Populäre amerikanische Online-Plattformen haben eine neue Möglichkeit entdeckt, die von den eigenen Usern (kostenlos) erstellten Inhalte zu Geld zu machen. Widerspruch zwecklos?

(Source: Timon / AdobeStock.com)
(Source: Timon / AdobeStock.com)

Es ist nur die neuste Randnotiz in einem schmutzigen Spiel, das viele Nutzerinnen und Nutzer, die Wert auf Datenschutz und Privatsphäre legen, entgeistert mitverfolgen: Tumblr und WordPress bereiten sich gemäss einem Enthüllungsbericht vom Dienstag darauf vor, grosse Teile ihre Nutzerdaten an Midjourney und OpenAI zu verkaufen.
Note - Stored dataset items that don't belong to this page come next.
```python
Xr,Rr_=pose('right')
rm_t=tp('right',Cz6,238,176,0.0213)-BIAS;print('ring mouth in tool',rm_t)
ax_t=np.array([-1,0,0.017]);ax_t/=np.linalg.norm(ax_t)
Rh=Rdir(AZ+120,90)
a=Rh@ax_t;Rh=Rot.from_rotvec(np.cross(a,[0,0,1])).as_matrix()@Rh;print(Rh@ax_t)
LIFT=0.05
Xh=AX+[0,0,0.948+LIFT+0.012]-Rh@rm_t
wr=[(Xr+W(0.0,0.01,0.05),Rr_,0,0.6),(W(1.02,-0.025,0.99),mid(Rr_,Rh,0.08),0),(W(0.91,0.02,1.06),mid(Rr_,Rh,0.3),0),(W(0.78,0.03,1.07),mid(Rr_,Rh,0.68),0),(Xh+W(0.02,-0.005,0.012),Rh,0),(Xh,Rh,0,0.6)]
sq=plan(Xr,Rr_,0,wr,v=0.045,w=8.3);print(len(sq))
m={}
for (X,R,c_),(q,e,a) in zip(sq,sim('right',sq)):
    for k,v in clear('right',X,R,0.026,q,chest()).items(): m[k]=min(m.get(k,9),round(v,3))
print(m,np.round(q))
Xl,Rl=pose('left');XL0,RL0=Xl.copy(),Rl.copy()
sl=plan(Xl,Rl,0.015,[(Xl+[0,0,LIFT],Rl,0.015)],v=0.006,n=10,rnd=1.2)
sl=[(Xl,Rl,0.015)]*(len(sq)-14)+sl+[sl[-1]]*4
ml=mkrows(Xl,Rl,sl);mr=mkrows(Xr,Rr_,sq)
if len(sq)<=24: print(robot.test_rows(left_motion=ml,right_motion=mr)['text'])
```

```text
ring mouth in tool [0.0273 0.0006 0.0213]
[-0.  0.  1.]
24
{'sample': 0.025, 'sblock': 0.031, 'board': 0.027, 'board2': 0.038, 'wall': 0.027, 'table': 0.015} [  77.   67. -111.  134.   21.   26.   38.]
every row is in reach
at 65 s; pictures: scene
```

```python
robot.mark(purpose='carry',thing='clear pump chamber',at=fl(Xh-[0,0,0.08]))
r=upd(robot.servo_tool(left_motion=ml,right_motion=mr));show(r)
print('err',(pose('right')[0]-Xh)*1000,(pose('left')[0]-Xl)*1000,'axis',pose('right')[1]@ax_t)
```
Dem US-Medium 404 Media sind Insider-Informationen zugespielt worden, wonach ein entsprechender Deal der beiden KI-Entwickler mit Automattic, der Muttergesellschaft der Blogging-Plattformen, kurz vor dem Abschluss steht.

Das Vorgehen wirft Fragen auf.

Wo ist das Problem?

Eine von der Techjournalistin Samantha Cole eingesehene interne Dokumentation beschreibe "einen chaotischen und kontroversen Prozess innerhalb von Tumblr selbst", wie es in ihrem Bericht bei 404 Media heisst.

Demnach lief beim Scraping – dem automatisierten Erfassen der User-Inhalte, um sie für den Verkauf vorzubereiten – etwas gewaltig schief. Offenbar wurde auch "eine riesige Anzahl Nutzerbeiträge" fälschlicherweise miterfasst.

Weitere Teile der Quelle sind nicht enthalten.